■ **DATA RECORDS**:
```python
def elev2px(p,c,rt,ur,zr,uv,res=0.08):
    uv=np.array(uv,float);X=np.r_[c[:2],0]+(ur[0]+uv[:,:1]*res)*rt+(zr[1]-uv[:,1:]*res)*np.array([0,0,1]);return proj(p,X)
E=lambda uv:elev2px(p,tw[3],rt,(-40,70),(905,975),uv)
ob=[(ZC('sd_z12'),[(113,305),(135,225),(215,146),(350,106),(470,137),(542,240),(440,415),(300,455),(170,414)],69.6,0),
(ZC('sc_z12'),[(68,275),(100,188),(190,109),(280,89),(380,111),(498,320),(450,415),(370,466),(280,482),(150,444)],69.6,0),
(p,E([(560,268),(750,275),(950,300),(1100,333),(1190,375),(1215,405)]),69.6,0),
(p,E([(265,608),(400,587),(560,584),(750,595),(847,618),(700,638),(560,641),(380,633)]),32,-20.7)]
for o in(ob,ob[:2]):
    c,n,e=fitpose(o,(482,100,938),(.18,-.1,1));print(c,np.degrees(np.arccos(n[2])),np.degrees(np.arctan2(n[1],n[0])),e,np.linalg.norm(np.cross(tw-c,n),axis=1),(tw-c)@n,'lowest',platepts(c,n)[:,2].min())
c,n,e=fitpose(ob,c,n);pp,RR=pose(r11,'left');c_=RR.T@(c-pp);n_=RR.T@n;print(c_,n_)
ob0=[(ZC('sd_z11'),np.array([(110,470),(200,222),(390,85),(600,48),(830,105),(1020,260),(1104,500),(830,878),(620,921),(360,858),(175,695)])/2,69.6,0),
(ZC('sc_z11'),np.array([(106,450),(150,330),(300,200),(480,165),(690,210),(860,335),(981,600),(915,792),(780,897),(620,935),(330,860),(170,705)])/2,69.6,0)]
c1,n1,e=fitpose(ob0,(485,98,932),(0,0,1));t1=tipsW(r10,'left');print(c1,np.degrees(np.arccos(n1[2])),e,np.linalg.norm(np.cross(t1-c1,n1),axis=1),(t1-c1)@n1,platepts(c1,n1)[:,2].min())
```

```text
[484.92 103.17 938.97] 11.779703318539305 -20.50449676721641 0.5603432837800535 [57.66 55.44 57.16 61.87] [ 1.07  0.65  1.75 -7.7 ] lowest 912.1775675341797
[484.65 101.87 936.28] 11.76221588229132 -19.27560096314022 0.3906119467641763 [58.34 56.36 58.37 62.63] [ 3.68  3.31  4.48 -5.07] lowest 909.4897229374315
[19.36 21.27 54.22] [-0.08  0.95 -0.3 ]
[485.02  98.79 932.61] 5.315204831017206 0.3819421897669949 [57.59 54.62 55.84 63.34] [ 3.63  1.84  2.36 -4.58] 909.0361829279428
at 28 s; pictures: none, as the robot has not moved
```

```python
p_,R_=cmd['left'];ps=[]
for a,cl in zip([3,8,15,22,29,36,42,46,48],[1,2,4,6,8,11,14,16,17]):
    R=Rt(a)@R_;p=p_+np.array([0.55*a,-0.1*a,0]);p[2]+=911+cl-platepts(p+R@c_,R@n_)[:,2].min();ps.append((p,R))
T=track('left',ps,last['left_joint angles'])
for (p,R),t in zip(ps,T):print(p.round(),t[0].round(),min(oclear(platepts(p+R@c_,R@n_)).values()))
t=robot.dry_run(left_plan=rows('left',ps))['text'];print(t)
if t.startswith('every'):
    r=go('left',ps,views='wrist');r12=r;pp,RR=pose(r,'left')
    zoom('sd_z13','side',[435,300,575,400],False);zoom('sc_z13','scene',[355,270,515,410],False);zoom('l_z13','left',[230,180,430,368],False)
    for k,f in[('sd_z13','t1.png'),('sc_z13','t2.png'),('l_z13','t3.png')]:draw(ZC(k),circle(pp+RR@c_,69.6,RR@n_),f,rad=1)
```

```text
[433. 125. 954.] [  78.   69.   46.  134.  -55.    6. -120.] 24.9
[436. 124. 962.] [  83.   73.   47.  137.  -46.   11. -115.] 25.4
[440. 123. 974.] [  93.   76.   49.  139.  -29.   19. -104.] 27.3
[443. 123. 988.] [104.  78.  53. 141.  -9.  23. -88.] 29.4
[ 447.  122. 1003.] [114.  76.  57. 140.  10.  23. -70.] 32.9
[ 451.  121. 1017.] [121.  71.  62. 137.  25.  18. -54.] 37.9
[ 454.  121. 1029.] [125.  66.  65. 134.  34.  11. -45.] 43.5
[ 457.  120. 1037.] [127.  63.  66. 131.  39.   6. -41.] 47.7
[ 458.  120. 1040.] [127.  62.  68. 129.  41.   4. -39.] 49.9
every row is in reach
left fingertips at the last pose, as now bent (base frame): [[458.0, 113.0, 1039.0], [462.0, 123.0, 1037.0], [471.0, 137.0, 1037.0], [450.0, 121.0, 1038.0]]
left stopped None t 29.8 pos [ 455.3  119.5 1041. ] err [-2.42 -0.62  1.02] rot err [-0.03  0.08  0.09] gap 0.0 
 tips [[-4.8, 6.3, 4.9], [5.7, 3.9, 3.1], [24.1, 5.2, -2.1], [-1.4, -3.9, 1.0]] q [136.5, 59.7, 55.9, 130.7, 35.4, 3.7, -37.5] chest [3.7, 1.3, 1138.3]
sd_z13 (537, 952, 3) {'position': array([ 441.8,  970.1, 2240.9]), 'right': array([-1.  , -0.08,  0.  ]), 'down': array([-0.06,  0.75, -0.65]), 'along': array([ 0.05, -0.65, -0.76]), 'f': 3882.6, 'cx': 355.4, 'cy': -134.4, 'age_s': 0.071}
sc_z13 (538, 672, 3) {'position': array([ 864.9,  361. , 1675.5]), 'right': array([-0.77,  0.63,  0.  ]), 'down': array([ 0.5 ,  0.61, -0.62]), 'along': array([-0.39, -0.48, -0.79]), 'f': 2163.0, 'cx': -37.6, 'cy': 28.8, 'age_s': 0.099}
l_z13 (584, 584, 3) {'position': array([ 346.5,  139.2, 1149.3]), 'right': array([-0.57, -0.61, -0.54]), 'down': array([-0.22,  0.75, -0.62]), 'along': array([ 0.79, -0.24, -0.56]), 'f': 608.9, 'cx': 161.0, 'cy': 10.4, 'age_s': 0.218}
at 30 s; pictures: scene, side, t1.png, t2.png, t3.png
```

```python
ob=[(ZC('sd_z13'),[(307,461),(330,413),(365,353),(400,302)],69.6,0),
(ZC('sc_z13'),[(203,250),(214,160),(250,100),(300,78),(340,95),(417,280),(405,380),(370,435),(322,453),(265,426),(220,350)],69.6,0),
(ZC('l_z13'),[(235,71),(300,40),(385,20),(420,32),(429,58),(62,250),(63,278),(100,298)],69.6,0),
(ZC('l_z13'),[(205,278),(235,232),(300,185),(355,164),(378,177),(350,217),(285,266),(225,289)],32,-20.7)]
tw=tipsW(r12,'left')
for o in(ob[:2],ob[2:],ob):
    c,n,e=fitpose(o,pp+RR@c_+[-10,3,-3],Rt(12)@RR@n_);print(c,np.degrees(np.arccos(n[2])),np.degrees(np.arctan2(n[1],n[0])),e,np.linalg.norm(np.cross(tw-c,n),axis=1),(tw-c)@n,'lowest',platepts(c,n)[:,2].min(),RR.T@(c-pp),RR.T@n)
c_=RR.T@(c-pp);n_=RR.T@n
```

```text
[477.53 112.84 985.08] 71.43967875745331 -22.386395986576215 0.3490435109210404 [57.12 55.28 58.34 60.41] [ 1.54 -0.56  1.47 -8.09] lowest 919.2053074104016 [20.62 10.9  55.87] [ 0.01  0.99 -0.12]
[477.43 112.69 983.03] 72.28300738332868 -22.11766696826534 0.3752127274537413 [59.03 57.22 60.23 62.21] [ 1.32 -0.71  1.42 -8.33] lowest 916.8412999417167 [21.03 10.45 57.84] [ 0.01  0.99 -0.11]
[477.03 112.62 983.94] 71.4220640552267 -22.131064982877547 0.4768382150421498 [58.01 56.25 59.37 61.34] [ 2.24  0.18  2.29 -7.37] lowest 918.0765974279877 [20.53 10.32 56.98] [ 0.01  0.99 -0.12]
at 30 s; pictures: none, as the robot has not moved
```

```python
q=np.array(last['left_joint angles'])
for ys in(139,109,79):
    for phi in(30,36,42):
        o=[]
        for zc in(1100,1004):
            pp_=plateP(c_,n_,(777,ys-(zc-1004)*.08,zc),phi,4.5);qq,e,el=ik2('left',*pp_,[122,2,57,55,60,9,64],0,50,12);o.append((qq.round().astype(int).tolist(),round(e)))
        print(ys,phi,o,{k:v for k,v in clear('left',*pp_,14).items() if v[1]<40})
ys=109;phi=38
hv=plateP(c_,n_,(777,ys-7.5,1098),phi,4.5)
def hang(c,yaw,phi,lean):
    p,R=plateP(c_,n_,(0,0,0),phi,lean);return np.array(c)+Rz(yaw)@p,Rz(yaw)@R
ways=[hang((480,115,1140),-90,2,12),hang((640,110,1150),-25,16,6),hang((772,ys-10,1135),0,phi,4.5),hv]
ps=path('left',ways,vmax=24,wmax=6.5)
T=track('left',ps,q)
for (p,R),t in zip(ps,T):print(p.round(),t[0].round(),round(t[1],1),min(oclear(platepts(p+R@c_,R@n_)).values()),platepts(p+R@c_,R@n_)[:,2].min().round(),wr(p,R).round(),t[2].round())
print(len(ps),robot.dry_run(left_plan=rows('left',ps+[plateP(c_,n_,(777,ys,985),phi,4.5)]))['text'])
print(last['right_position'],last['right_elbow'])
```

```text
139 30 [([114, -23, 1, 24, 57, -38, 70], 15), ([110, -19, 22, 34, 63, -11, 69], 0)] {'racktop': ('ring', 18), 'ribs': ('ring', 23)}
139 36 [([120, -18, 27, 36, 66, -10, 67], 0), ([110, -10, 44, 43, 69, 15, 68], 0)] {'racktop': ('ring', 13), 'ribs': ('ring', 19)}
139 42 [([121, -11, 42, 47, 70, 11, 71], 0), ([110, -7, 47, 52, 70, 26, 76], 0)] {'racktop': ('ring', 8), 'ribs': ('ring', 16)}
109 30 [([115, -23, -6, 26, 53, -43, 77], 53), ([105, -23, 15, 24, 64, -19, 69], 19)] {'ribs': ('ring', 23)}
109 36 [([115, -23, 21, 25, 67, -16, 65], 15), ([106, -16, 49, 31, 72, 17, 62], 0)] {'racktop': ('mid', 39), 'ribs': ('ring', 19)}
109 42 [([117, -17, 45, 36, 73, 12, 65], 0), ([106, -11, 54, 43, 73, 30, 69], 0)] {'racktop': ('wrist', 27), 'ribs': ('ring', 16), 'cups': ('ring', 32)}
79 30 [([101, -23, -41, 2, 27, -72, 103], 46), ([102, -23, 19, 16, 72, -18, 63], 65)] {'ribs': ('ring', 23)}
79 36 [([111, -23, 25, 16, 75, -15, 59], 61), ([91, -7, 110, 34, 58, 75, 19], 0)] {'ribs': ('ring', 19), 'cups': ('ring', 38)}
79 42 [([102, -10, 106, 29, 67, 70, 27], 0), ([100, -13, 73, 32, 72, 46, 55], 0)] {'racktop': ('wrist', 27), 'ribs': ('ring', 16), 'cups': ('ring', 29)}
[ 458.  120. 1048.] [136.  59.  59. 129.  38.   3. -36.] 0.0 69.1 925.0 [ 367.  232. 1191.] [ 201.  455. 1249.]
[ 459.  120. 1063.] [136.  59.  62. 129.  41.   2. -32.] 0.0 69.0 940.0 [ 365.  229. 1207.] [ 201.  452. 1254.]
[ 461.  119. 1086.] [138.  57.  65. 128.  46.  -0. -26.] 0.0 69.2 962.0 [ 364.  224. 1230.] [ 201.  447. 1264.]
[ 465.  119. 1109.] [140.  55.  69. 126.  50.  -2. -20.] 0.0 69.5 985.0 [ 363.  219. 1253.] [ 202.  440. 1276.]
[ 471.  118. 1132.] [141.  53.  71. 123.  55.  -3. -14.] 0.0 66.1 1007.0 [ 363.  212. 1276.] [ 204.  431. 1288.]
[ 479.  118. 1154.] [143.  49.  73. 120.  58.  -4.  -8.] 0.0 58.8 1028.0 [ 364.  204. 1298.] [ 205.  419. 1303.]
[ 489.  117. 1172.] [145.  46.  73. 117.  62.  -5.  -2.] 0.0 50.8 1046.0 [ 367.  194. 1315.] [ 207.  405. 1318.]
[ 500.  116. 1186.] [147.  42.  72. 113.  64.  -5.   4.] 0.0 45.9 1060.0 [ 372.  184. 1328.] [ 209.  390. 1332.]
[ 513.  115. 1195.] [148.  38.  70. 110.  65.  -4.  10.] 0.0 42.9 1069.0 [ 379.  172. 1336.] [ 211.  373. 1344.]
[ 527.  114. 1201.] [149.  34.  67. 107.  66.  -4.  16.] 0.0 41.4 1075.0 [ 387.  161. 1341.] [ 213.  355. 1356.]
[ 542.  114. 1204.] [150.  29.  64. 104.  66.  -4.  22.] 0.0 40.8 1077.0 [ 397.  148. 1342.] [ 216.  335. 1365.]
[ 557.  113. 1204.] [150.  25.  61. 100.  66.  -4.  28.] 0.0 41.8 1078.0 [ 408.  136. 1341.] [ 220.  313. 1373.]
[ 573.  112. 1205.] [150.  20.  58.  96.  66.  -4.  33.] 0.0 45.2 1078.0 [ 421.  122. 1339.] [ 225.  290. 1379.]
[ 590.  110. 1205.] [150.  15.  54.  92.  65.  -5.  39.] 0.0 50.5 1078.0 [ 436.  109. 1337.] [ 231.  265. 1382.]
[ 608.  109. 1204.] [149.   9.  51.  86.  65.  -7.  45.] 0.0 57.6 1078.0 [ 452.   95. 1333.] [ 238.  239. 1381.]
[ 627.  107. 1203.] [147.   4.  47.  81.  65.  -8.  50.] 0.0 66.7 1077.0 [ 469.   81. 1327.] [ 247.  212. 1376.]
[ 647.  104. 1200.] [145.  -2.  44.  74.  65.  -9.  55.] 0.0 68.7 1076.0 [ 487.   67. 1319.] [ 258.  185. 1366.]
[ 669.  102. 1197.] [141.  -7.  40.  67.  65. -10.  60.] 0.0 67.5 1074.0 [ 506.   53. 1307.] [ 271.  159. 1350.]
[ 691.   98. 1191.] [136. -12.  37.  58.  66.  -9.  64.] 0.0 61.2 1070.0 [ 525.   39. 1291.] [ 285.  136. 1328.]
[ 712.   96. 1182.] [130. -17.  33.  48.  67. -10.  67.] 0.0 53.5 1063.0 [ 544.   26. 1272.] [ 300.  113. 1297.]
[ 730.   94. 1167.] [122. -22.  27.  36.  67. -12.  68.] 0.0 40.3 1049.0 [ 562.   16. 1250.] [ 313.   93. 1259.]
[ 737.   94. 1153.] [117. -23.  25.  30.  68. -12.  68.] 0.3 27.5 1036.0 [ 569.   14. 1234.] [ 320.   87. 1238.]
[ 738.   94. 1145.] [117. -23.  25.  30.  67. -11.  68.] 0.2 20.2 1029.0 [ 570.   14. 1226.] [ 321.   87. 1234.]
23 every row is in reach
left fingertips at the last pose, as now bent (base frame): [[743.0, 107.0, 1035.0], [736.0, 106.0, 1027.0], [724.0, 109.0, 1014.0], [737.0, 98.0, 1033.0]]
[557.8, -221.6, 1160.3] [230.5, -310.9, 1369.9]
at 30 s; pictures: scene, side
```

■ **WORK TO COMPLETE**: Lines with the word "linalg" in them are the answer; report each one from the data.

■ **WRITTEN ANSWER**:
    c,n,e=fitpose(o,(482,100,938),(.18,-.1,1));print(c,np.degrees(np.arccos(n[2])),np.degrees(np.arctan2(n[1],n[0])),e,np.linalg.norm(np.cross(tw-c,n),axis=1),(tw-c)@n,'lowest',platepts(c,n)[:,2].min())
c1,n1,e=fitpose(ob0,(485,98,932),(0,0,1));t1=tipsW(r10,'left');print(c1,np.degrees(np.arccos(n1[2])),e,np.linalg.norm(np.cross(t1-c1,n1),axis=1),(t1-c1)@n1,platepts(c1,n1)[:,2].min())
    c,n,e=fitpose(o,pp+RR@c_+[-10,3,-3],Rt(12)@RR@n_);print(c,np.degrees(np.arccos(n[2])),np.degrees(np.arctan2(n[1],n[0])),e,np.linalg.norm(np.cross(tw-c,n),axis=1),(tw-c)@n,'lowest',platepts(c,n)[:,2].min(),RR.T@(c-pp),RR.T@n)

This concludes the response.